John and I knew how to read a map and we were studying a highway map of this area, the Italian and French coast and the surrounding area. We came to a very astonishing conclusion: to go from Bordighera, in Italy where we were, to Torino, Italy, where the Fiat automobile factories are, one would have to cross French territory for a few miles. It looked to us on the map, that this was a very mountainous region and we could not find any other possible detour to go to Torino. We also assumed, you might call it wishful thinking, since we did not need a visa to go to one Italian town to another, we would not need a French visa to go to Torino in Italy. Once inside the French territory there was a highway, at the town of Breil, going to Ville France and Nice. We told mother of our plan and she said immediately lets try it. She was a brave woman and did not hesitate to take chances. It was early afternoon, we had to get Yvonne from the beach and she was very angry. Mother made her put a dress over her bathing suit, and made it clear to her that she could not stay alone on the beach. Italian and French males are very aggressive. We did not take any luggage or clothing with us, we wanted to see what would happen. We came to the Italian border at the beginning of the Alpes Maritimes or Maritime Alps on highway #20, away from the coast. It was a very small border crossing. The guard told us we would need a French visa to go to Torino on this highway and he would have to see it. We explained that we were sure we did not need a visa with a German passport. There was another border guard and he said we did not need a visa and could just drive through and then came a third one and he also said we didn't need anything and he opened the gate and we went through. Naturally they admired our car and had to see the trunk in the front and the motor in the rear. We had a nice nickname for our car: the pregnant bedbug, in German "die schwangere wanze".

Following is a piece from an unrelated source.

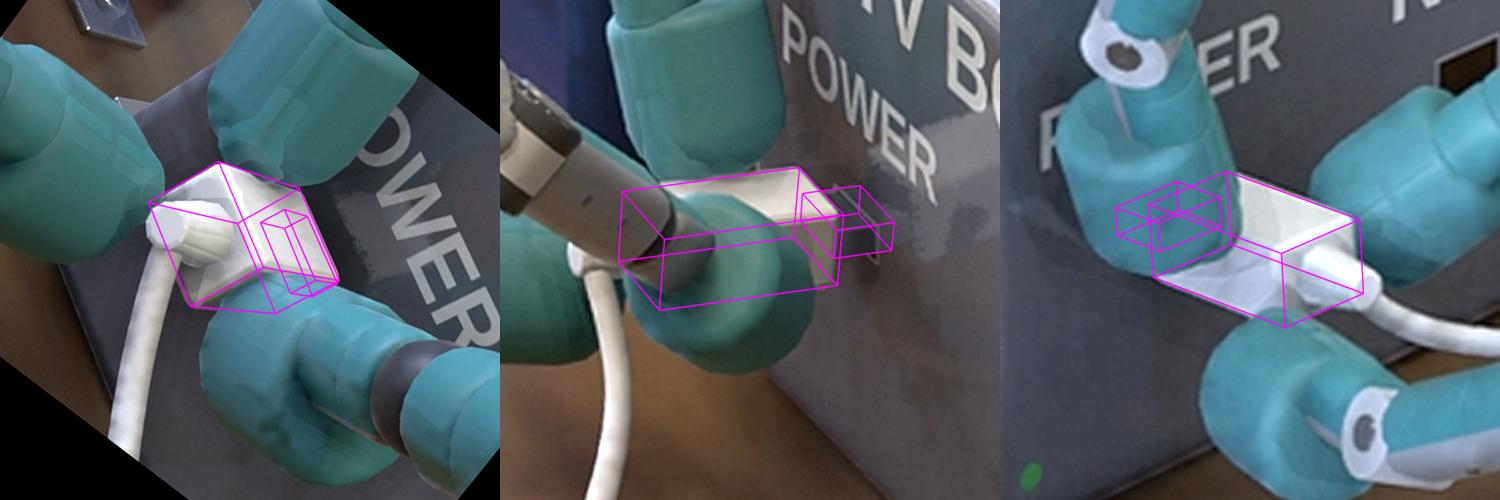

The highway became very narrow and we were climbing very high in a short time with a lot of hairpin curves and on top of the mountain we saw a village and a sign, Breil, France. We drove to the village, a very old and primitive mountain village, we saw a sign "Customs" and a building with the doors closed so we kept on going. We were now in France. We were coming to the end of the village and were looking for the road sign #204/2204 to Nice, when suddenly we heard a police car siren behind us and there was no mistake possible, it was a French police car, a black Citroen, red light flashing. They had to be after us. The street is not wide enough for two cars to pass and we could only stop and pull over as far as possible and wait and see what they would do. The police car slowed down, almost stopped, and with only inches to spare, passed us, four gendarmes inside the car greeted us very formally and politely, which French gendarmes can do, and disappeared behind the next curve. At the very end of Breil we found the road sign to Ville France and Nice and turned into this road. It took a while before we could catch our breath.
We had an address where father was staying in Nice, but he did not have any idea we would be "visiting" on that day. I still remember his face when he saw us. He must have thought he had hallucinations.
Now came the next problem: as I have mentioned before, we had only the clothing we were wearing, with us. We just wanted to investigate the border situation, but when we saw the opportunity to drive to Nice, we just had to do it. We were convinced, if at least John and I would not be at the hotel the following morning when the maid came in to make the beds, whatever we had in the rooms, Mother's jewelry, money, all our clothing and documents, would not have been safe any longer. After father brought us up to date about his situation and the possibility to get eventually residence permits, John and I headed back to Italy. We took this time the coastal highway, passing Monte Carlo, Menton to the Italian border. I will furnish you with a road map of this part of the world, it will make it easier to understand our "trips". The Italians wanted to see our passports, international drivers license and the car registration; no problems. The French were not at all interested in us, because we were leaving France. We continued to Ventimiglia and than Bordighera. It was about midnight when we got to our hotel, nothing had been touched. We stayed two more nights at this hotel.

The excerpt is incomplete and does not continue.